Hal tersebut disampaikan Sekretaris Jenderal Kementerian Perhubungan Laut Lollan Panjaitan saat membuka FGD Internasional Persiapan Pengiriman Dokumen PSSA Selat Lombok yang digelar di Padma Hotel & Resorts, Legian Bali, Selasa (4/6).
Berbeda dengan FGD Nasional yang dilaksanakan pada Mei lalu, FGD internasional ini juga mengundang perwakilan Negara Anggota IMO di Jakarta, negara maritim lain yang berkepentingan di Selat Lombok seperti Jepang, Tiongkok, Australia, Filipina, Papua Nugini, dan Timor. Mpumalanga, dan Forum/Pusat adalah pemangku kepentingan.
“Kami berharap mendapat dukungan, ide dan saran dari negara-negara anggota IMO dan negara tetangga yang berminat dengan Selat Lombok. Selain itu, kami juga berharap mendapat saran teknis dari para ahli untuk persiapan inspeksi yang akan dilakukan IMO, kata Lollan dalam keterangan yang ditulisnya kepada pers, Rabu (5/6/2024).
Dalam FGD internasional tersebut, jelas Lollan, pihaknya menghadirkan 3 (tiga) orang pakar terkait PSSA. Yang pertama adalah Edward Kleverlaan yang bekerja sebagai Direktur London Convention and Agreement Office di IMO, Direktur Tim Perlindungan Lingkungan KKP Amerh Hakim, dan peneliti di Institut Teknologi Surabaya (ITS).
Lollan menekankan pentingnya penunjukan Selat Lombok sebagai PSSA sebagai bentuk tanggung jawab Indonesia dalam melakukan tindakan perlindungan lingkungan laut sebagai anggota Organisasi Maritim Internasional (IMO) dan anggota Dewan IMO saat itu. tahun 2024-2025.

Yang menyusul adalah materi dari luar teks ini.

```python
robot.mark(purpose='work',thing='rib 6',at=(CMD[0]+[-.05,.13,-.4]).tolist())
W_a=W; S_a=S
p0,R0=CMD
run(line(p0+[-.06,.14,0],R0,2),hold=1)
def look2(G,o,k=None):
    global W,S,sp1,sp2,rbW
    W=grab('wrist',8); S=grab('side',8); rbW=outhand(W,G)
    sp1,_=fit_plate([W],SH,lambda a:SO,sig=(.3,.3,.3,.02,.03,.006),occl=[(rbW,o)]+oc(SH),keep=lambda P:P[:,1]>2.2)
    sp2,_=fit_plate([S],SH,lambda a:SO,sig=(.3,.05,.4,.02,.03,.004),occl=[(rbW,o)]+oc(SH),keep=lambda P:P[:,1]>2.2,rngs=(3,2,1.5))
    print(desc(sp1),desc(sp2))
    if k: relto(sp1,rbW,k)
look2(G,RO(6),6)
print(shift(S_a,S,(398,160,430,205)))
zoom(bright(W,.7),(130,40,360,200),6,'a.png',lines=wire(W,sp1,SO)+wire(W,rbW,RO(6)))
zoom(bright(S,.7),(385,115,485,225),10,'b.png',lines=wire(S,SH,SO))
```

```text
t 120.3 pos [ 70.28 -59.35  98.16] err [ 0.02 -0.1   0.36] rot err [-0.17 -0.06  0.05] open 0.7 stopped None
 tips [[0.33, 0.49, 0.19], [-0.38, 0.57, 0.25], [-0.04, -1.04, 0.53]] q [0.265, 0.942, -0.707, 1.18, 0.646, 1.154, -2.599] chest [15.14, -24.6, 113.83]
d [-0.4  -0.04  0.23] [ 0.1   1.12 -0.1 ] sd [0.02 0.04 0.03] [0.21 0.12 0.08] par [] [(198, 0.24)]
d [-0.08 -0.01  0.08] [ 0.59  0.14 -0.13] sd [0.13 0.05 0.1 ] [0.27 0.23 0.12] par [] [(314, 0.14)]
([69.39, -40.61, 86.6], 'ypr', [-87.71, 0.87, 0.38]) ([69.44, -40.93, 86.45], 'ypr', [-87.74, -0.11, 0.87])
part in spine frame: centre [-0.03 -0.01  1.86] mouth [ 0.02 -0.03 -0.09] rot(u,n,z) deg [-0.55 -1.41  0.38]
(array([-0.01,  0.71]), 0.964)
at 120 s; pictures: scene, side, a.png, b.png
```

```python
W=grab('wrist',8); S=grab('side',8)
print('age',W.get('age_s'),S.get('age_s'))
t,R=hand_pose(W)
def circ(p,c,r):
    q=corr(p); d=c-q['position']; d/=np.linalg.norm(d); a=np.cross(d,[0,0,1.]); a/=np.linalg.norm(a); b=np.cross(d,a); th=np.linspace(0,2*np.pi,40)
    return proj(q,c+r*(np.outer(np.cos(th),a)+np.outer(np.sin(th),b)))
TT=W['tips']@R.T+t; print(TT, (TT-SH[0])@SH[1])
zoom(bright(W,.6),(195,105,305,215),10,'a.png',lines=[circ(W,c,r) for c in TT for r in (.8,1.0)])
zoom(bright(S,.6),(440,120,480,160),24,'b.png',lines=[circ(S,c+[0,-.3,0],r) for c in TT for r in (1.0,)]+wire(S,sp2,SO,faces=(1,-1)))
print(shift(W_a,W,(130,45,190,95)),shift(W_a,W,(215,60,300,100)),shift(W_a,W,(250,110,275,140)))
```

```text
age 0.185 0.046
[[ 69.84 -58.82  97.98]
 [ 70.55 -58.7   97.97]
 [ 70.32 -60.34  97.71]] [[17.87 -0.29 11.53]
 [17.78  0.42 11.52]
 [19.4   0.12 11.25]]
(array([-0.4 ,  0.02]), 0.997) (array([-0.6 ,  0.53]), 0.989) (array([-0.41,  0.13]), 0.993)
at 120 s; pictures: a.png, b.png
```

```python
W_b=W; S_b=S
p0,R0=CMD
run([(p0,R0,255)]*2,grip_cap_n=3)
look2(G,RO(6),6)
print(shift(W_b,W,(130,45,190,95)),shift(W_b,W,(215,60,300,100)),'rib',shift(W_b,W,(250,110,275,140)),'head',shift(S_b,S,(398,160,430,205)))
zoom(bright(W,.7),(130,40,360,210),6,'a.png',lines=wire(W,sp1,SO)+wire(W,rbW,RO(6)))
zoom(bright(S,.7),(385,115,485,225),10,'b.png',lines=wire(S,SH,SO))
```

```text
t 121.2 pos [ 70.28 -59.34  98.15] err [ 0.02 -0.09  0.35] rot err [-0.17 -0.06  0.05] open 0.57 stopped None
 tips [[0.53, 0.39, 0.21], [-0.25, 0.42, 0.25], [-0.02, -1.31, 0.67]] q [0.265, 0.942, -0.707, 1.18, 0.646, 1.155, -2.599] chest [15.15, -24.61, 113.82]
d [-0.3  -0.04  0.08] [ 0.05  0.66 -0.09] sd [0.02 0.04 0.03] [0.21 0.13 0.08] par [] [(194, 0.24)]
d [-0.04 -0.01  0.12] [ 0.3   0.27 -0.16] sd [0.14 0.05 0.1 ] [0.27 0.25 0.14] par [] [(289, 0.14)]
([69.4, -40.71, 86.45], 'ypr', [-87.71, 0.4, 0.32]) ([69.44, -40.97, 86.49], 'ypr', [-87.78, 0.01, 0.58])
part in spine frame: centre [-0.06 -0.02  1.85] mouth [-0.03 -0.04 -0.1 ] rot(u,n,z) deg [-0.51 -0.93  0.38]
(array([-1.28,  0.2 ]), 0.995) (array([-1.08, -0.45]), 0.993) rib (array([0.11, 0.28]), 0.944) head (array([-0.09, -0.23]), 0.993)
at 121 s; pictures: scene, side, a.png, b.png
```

Menurutnya, upaya mengangkat Selat Lombok sebagai PSSA dimulai pada tahun 2016 dengan permohonan yang dikirimkan Pemerintah Indonesia pada Pertemuan Regional Ketiga Proyek IMO-NORAD tentang Pencegahan Pencegahan Kapal dan Pembentukan PSSA di Lombok, Barat. . Nusa Tenggara. Hal ini disusul dengan pernyataan pada Makalah Informasi Sesi 71 Komite Perlindungan Lingkungan Laut (MEPC) pada tahun 2017.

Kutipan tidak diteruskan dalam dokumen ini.